The evaporation process drives the brine from the bottom of the evaporator (i.e., z = 0 mm) to the top surface (i.e., at z = 50 mm), where salt precipitation happens when water evaporates. Based on mass balance, the average evaporation flux (J_v) and average Darcy’s velocity at the inlet ($U$_in) can be related as:

$$U_{in}={\displaystyle \frac{J_{\mathrm{v}}{\mathrm{A}}_{\mathrm{s}\mathrm{u}\mathrm{r}\mathrm{f}}}{{\rho }_{\mathrm{l}}{A}_{\mathrm{c}}}}$$

(19)

The higher the evaporation flux, the higher the velocity at the inlet of the evaporator. Therefore, high inlet velocity of the brine is likely under high evaporation rates. The contour map for the magnitude of Darcy’s velocity is depicted in Figure 12b. The average velocity at the inlet of the evaporator is 2.2 µm/s, which gradually decreases with the evaporator’s height. The velocity contours for the xy plane at z = 25 mm, given in Figure 12b, show that it follows a stretched elliptical profile. The velocity is higher at the evaporator’s free surface than its interior, owing to mass loss at free surface.

4. Conclusions

The rational design of solar evaporators is a first step toward achieving sustainable desalination practices. Understanding various transport processes and physics involved in the operation of three-dimensional evaporators requires robust three-dimensional simulations. In this study, we presented an all-inclusive simulation model to evaluate the evaporation performance and thermal efficiency of solar evaporators under different operating conditions. The model can take into account the effect of variations in brine concentration, solar irradiance, and the evaporator’s shape on its evaporation performance.

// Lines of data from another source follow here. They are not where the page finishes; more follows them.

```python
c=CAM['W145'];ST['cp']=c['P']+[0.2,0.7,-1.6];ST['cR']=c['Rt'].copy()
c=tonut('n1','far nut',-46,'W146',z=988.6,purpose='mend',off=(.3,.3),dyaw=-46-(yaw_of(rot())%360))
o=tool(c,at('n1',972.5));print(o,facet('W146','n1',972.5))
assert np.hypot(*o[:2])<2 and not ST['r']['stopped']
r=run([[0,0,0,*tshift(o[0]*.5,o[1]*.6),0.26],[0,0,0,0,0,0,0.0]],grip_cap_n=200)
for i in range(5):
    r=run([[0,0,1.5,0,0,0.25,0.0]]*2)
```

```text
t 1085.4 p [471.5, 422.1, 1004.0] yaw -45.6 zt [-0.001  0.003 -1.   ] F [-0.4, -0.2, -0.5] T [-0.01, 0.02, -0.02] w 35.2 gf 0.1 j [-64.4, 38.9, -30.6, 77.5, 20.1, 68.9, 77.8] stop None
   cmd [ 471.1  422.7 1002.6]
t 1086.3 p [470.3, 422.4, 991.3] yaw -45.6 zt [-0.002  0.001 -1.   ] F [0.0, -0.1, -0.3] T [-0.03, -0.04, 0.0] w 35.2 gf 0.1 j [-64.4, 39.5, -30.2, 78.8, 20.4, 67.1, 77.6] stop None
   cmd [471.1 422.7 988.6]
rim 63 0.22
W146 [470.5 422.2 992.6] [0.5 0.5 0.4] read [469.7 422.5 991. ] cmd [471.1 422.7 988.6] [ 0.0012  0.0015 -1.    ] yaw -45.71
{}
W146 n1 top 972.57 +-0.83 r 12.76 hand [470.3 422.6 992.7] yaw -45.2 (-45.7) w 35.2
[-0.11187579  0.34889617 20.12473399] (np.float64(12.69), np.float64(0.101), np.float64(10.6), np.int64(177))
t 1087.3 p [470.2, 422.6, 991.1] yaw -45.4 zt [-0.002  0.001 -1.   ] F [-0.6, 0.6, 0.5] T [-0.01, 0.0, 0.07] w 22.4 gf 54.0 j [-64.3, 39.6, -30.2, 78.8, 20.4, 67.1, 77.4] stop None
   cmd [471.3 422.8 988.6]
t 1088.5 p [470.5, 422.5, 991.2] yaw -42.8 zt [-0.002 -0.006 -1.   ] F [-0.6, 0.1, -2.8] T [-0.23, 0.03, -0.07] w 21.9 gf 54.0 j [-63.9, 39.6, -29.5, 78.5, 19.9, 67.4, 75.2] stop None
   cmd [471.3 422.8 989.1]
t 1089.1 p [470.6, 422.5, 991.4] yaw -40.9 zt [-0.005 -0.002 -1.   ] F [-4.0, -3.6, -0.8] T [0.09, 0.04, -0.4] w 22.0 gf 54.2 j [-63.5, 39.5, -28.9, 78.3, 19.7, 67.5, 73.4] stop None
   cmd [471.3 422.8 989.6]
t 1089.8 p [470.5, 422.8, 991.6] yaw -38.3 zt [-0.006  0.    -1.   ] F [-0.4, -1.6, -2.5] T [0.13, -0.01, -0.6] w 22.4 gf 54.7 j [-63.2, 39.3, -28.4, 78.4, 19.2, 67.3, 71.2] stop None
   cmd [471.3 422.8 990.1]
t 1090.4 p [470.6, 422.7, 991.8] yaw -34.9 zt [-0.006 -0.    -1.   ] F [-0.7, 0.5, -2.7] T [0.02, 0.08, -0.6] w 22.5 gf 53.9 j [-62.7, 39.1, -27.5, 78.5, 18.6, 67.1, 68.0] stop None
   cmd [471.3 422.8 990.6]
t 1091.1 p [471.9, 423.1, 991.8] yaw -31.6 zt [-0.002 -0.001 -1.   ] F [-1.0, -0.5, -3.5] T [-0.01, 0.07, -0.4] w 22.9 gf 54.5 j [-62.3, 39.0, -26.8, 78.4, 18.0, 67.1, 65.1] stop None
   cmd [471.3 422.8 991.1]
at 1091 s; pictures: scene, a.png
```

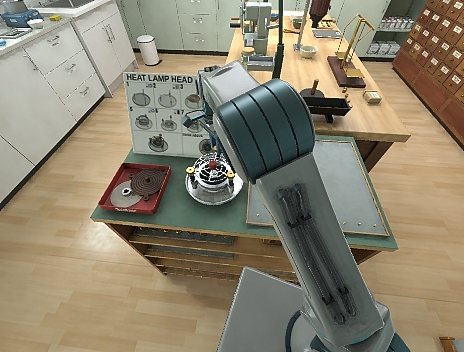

Simulation results show that the evaporation flux and precipitation-free region of the evaporator decreased with the increase in inlet salt concentration. For instance, the evaporation flux became half when salt concentrations increased from 3.5 wt.% to 14 wt.%. The temperature and evaporation flux distribution along the z-position of the evaporator exhibited highly non-linear and non-monotonic trends. The peak evaporation flux occurred at mid-height (i.e., ~25 mm) of the evaporator for 3.5 wt.% concentration at 1000 W/m². Moreover, the competing roles of advective, diffusive, and precipitation rates of salt were considered to find the locus of salt precipitation and its impact on light absorption and evaporation flux. The conduction heat loss was higher than the convective and radiative heat losses. The studied evaporator can achieve a thermal efficiency of over 80% for saline water (3.5 wt.%). The presented model is applicable to any type of evaporator and promises significant potential for the eco-friendly and efficient design of solar desalination systems.